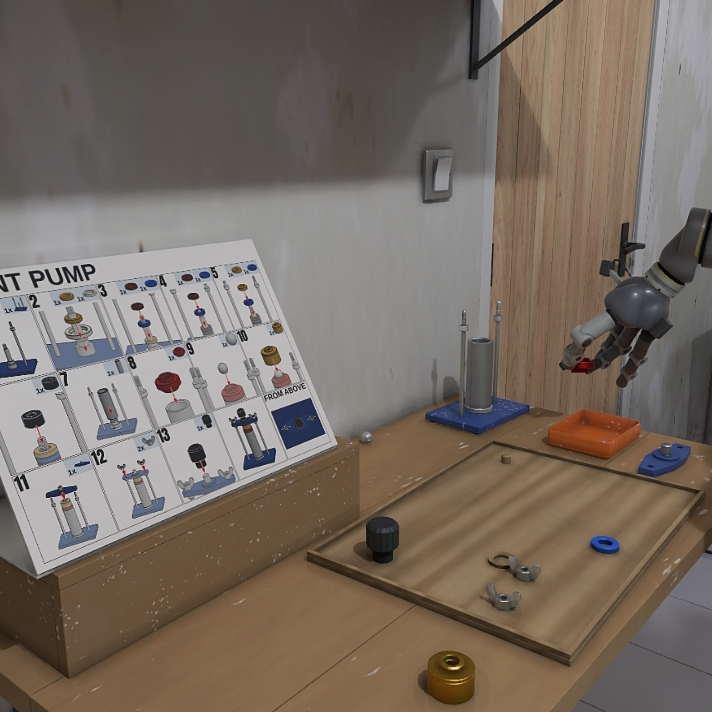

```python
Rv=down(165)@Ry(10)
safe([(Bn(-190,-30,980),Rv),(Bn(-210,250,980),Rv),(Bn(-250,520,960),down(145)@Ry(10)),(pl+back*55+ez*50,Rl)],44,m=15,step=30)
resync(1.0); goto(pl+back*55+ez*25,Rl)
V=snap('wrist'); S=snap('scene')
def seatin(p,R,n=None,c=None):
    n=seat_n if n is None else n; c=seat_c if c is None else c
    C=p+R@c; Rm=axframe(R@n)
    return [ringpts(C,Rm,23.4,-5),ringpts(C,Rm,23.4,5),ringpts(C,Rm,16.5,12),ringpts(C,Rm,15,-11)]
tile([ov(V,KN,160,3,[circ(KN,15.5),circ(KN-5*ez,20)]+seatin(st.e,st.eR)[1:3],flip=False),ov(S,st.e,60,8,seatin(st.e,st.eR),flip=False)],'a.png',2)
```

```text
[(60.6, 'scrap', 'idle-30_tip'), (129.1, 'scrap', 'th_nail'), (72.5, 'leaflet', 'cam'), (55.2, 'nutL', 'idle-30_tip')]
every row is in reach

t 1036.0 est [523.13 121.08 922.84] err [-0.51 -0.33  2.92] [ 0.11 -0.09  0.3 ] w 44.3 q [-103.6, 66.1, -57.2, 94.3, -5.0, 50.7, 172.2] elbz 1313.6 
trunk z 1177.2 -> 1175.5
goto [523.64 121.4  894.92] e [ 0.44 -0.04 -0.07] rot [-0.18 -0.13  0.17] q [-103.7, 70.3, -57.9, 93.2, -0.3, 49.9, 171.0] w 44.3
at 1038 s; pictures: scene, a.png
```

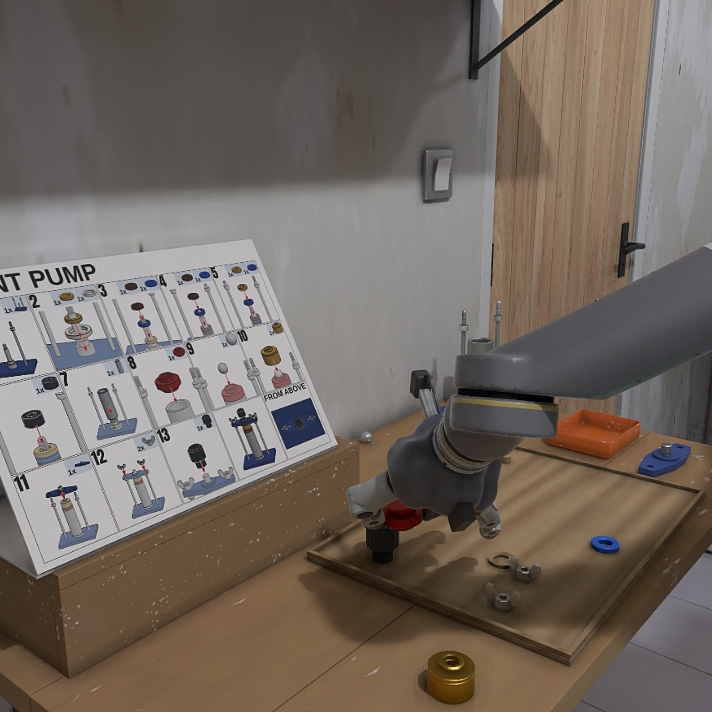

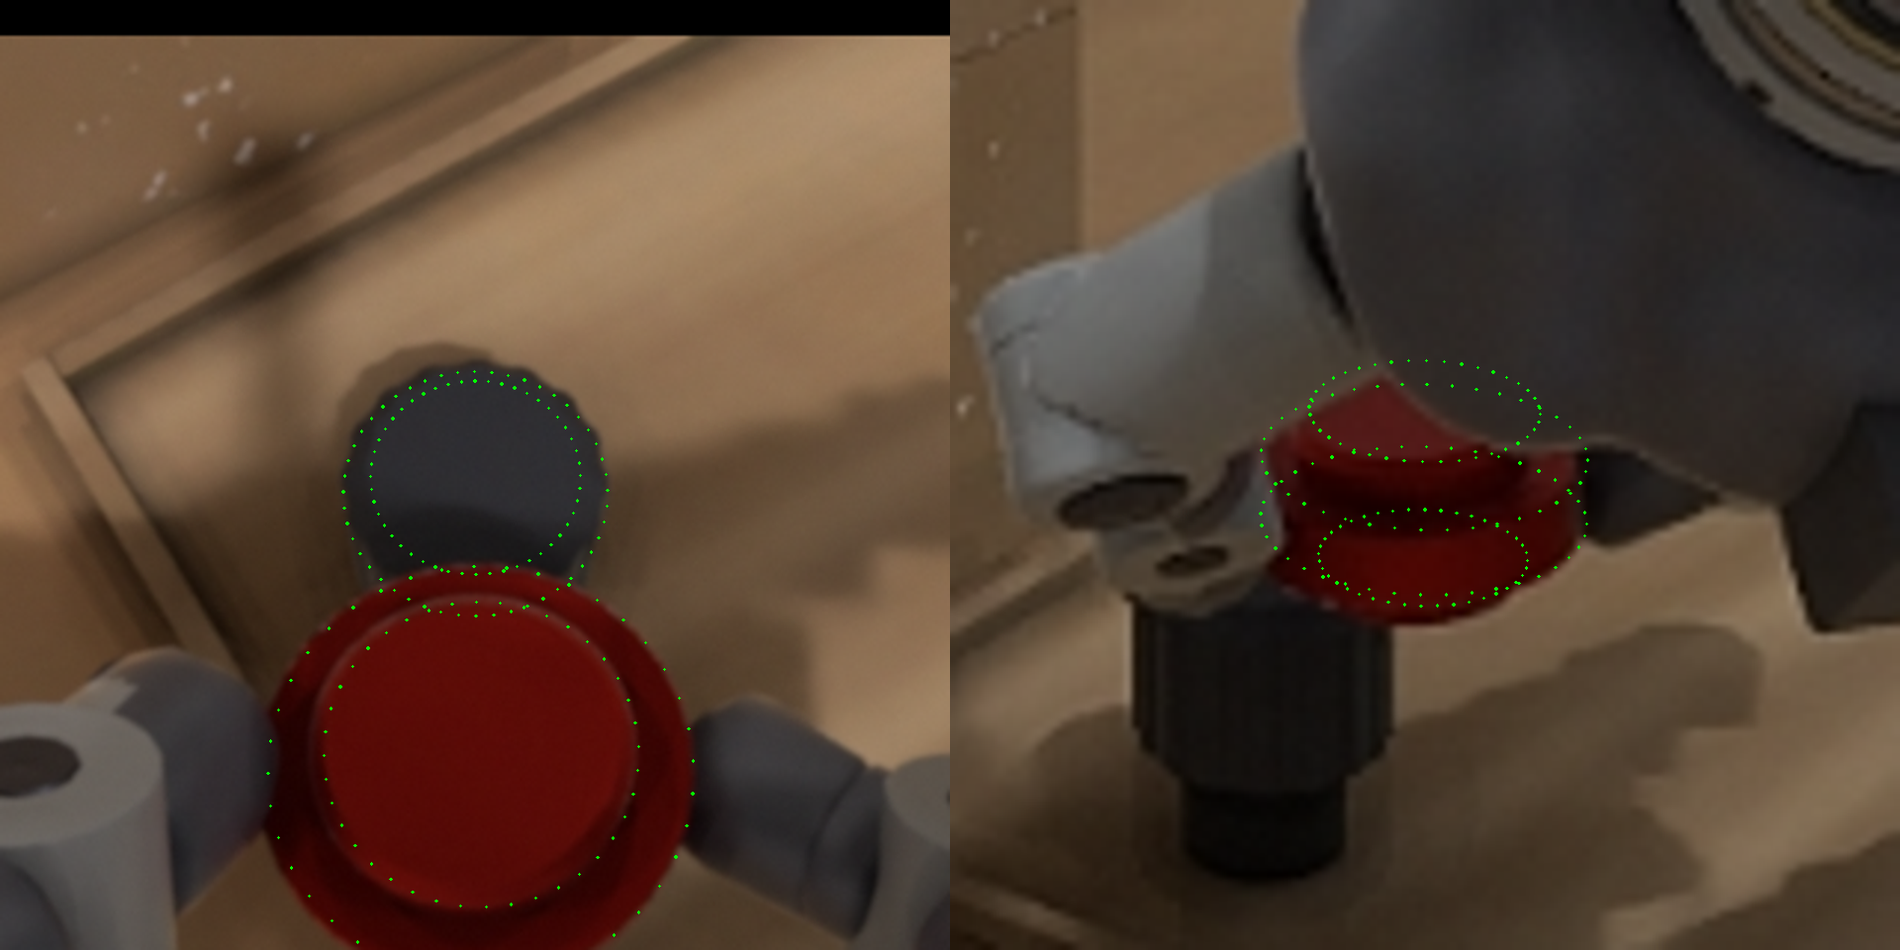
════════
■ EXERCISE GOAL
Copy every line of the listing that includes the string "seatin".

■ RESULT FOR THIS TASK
def seatin(p,R,n=None,c=None):
tile([ov(V,KN,160,3,[circ(KN,15.5),circ(KN-5*ez,20)]+seatin(st.e,st.eR)[1:3],flip=False),ov(S,st.e,60,8,seatin(st.e,st.eR),flip=False)],'a.png',2)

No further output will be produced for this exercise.